Share your dilemmas and get honest opinions from other Mumsnetters.

To take away phones on sleepover

299 replies

gowednesday · 10/01/2026 21:51

10 year old dsd, hosting first school friend sleepover next weekend.

is it unreasonable to say no phones or that we’ll look after them and they can ask to use them?

OP posts:
Thread gallery
5
itsasmallworldafteralll · 11/01/2026 09:10

What I’m really taking from this thread is posters talking about ‘unlimited access’ to the internet for their kids and how sinister it all is. Why the hell have these kids got unlimited access. The amount of parents who give their kids a phone and talk to them about using it responsibly and think their job is done is beyond me!

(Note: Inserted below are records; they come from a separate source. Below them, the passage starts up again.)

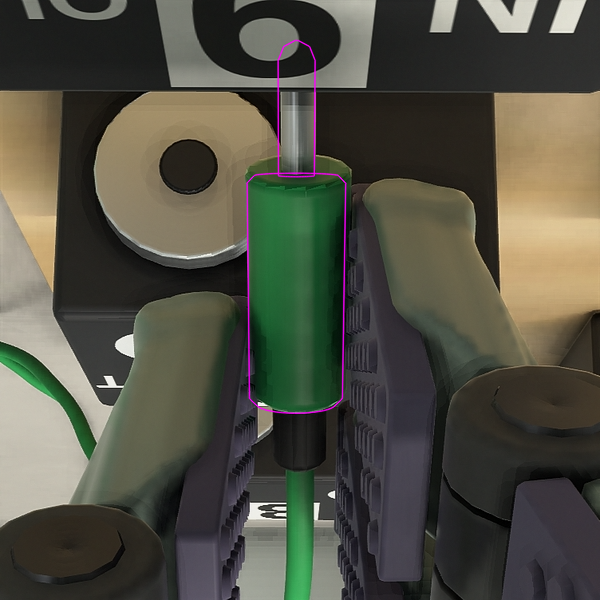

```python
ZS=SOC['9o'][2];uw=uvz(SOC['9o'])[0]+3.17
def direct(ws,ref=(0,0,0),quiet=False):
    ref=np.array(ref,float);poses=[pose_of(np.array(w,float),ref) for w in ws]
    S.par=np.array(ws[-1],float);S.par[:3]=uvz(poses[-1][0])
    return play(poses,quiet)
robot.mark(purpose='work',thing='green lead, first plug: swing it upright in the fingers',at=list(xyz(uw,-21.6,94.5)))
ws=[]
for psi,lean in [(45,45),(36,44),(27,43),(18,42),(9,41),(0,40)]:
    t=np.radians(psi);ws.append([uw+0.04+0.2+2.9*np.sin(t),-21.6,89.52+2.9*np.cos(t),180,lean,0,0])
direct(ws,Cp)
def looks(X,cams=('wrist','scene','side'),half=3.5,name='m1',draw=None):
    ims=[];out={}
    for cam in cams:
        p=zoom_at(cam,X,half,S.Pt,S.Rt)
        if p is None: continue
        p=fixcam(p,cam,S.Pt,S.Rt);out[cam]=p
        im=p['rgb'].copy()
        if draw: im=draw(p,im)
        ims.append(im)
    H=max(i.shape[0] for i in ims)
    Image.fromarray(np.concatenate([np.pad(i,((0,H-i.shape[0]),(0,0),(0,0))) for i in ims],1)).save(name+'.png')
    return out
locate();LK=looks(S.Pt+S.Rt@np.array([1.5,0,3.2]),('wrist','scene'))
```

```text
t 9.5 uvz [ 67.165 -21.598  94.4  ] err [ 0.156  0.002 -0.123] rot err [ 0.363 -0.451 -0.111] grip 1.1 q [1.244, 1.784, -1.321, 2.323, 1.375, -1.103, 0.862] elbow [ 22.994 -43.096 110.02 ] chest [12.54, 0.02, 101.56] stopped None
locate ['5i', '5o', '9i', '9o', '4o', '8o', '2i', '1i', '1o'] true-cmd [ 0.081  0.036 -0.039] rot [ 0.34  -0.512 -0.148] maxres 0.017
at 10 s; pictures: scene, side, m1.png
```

Please block your child from:
-using the internet without your PIN or even better just delete the internet app. If they’re older and need it, use appropriate parental controls to filter as much as possible. Why do they have any unsupervised access at 10?! That’s incredibly ignorant. Check internet history regularly. Block sites as needed for older dc.

-using YouTube. IMO this should be blocked on both apps and allowed internet websites. My child has YouTube kids for 15 minutes a day. This is controlled through family sharing on my phone

-installing or deleting ANY apps without your permission (you need to put your PIN in to allow) You can talk all you like but peer pressure will make them less responsible than you think

Phones should be monitored daily, passwords should be known, you can set up duplicate accounts of older children’s social media accounts on your own device to monitor. If this is all done from early on, dc accept it and even embrace it. All this talk of what they could be seeing is mind-boggling. Obviously they are going to see things but mainly because so many parents are completely uneducated on how to manage screen time and what dc are able to access.

ChanceOfALifeLine · 11/01/2026 09:39

itsasmallworldafteralll · 11/01/2026 09:10

What I’m really taking from this thread is posters talking about ‘unlimited access’ to the internet for their kids and how sinister it all is. Why the hell have these kids got unlimited access. The amount of parents who give their kids a phone and talk to them about using it responsibly and think their job is done is beyond me!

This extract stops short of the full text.